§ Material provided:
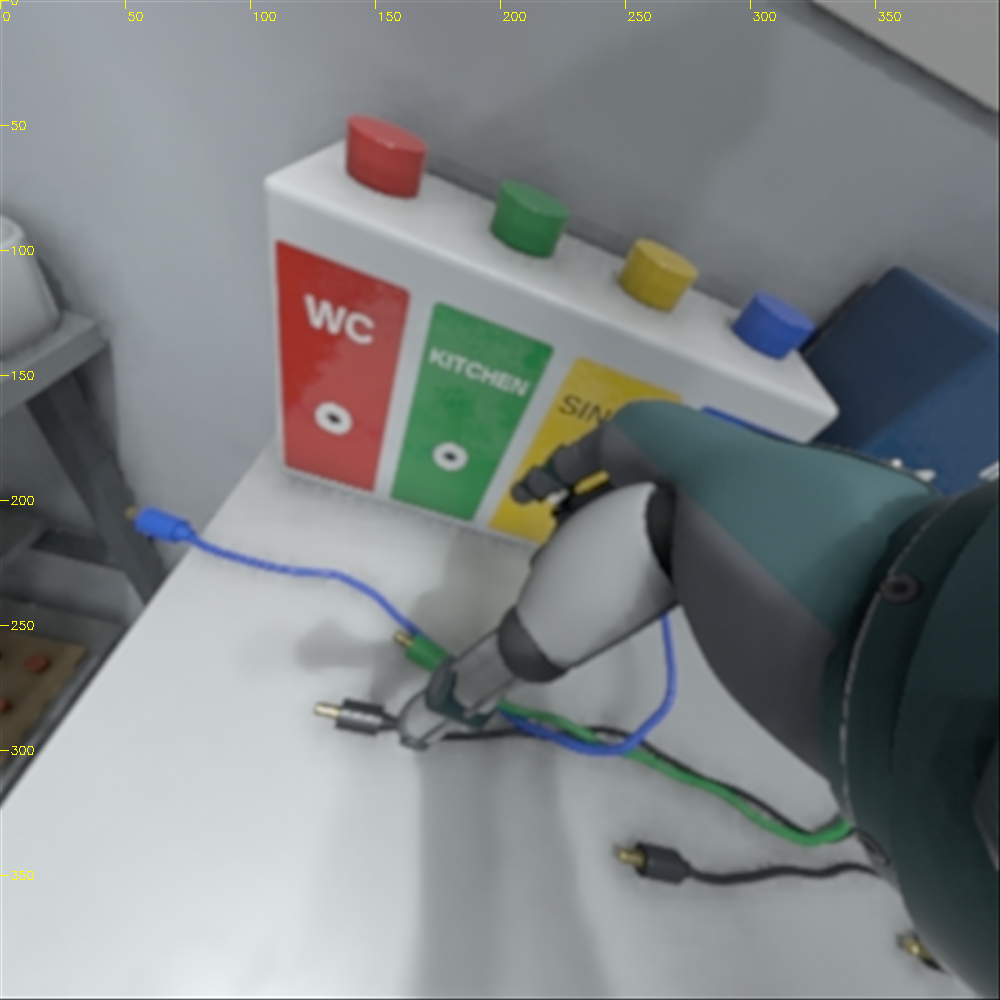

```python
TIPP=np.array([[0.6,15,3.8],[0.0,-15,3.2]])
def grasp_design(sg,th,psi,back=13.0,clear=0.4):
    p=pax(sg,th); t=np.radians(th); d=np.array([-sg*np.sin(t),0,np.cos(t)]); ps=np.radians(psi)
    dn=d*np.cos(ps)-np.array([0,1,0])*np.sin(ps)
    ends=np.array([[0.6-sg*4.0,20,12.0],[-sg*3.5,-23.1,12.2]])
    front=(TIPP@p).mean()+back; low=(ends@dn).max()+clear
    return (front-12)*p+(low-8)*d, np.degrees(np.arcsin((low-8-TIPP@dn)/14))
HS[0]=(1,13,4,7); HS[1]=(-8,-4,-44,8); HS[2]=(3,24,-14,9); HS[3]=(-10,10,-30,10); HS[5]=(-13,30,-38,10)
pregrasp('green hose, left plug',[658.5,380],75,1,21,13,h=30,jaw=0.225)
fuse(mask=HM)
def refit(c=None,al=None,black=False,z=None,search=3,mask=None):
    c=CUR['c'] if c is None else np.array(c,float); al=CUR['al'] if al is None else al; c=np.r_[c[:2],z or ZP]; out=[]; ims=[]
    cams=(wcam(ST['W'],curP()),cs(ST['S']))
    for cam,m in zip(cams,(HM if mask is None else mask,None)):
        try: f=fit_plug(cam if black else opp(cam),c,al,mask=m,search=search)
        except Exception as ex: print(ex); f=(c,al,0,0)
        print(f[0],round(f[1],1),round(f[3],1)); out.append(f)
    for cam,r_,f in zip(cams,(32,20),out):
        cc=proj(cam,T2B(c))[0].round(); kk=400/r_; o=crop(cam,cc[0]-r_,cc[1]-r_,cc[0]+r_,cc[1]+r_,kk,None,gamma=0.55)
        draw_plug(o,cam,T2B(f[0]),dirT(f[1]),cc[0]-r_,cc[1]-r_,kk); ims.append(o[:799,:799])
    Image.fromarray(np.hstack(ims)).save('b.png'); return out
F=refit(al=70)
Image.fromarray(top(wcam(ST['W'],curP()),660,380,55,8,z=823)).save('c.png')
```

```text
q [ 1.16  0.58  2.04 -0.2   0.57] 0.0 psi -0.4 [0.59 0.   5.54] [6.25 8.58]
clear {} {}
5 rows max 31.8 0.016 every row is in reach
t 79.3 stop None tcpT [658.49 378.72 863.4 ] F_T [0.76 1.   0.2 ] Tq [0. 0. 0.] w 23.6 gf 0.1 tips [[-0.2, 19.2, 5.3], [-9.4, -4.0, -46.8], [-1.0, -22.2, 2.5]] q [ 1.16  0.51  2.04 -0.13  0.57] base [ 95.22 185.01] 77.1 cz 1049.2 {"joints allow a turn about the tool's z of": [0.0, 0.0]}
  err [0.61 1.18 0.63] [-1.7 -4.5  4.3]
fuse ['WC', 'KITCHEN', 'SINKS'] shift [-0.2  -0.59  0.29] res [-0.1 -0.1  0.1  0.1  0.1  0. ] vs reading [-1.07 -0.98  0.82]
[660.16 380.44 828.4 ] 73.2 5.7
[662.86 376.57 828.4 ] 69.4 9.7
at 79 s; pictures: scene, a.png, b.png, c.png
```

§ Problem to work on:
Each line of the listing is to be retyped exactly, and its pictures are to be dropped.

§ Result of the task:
```python
TIPP=np.array([[0.6,15,3.8],[0.0,-15,3.2]])
def grasp_design(sg,th,psi,back=13.0,clear=0.4):
    p=pax(sg,th); t=np.radians(th); d=np.array([-sg*np.sin(t),0,np.cos(t)]); ps=np.radians(psi)
    dn=d*np.cos(ps)-np.array([0,1,0])*np.sin(ps)
    ends=np.array([[0.6-sg*4.0,20,12.0],[-sg*3.5,-23.1,12.2]])
    front=(TIPP@p).mean()+back; low=(ends@dn).max()+clear
    return (front-12)*p+(low-8)*d, np.degrees(np.arcsin((low-8-TIPP@dn)/14))
HS[0]=(1,13,4,7); HS[1]=(-8,-4,-44,8); HS[2]=(3,24,-14,9); HS[3]=(-10,10,-30,10); HS[5]=(-13,30,-38,10)
pregrasp('green hose, left plug',[658.5,380],75,1,21,13,h=30,jaw=0.225)
fuse(mask=HM)
def refit(c=None,al=None,black=False,z=None,search=3,mask=None):
    c=CUR['c'] if c is None else np.array(c,float); al=CUR['al'] if al is None else al; c=np.r_[c[:2],z or ZP]; out=[]; ims=[]
    cams=(wcam(ST['W'],curP()),cs(ST['S']))
    for cam,m in zip(cams,(HM if mask is None else mask,None)):
        try: f=fit_plug(cam if black else opp(cam),c,al,mask=m,search=search)
        except Exception as ex: print(ex); f=(c,al,0,0)
        print(f[0],round(f[1],1),round(f[3],1)); out.append(f)
    for cam,r_,f in zip(cams,(32,20),out):
        cc=proj(cam,T2B(c))[0].round(); kk=400/r_; o=crop(cam,cc[0]-r_,cc[1]-r_,cc[0]+r_,cc[1]+r_,kk,None,gamma=0.55)
        draw_plug(o,cam,T2B(f[0]),dirT(f[1]),cc[0]-r_,cc[1]-r_,kk); ims.append(o[:799,:799])
    Image.fromarray(np.hstack(ims)).save('b.png'); return out
F=refit(al=70)
Image.fromarray(top(wcam(ST['W'],curP()),660,380,55,8,z=823)).save('c.png')
```

```text
q [ 1.16  0.58  2.04 -0.2   0.57] 0.0 psi -0.4 [0.59 0.   5.54] [6.25 8.58]
clear {} {}
5 rows max 31.8 0.016 every row is in reach
t 79.3 stop None tcpT [658.49 378.72 863.4 ] F_T [0.76 1.   0.2 ] Tq [0. 0. 0.] w 23.6 gf 0.1 tips [[-0.2, 19.2, 5.3], [-9.4, -4.0, -46.8], [-1.0, -22.2, 2.5]] q [ 1.16  0.51  2.04 -0.13  0.57] base [ 95.22 185.01] 77.1 cz 1049.2 {"joints allow a turn about the tool's z of": [0.0, 0.0]}
  err [0.61 1.18 0.63] [-1.7 -4.5  4.3]
fuse ['WC', 'KITCHEN', 'SINKS'] shift [-0.2  -0.59  0.29] res [-0.1 -0.1  0.1  0.1  0.1  0. ] vs reading [-1.07 -0.98  0.82]
[660.16 380.44 828.4 ] 73.2 5.7
[662.86 376.57 828.4 ] 69.4 9.7
at 79 s; pictures: scene, a.png, b.png, c.png
```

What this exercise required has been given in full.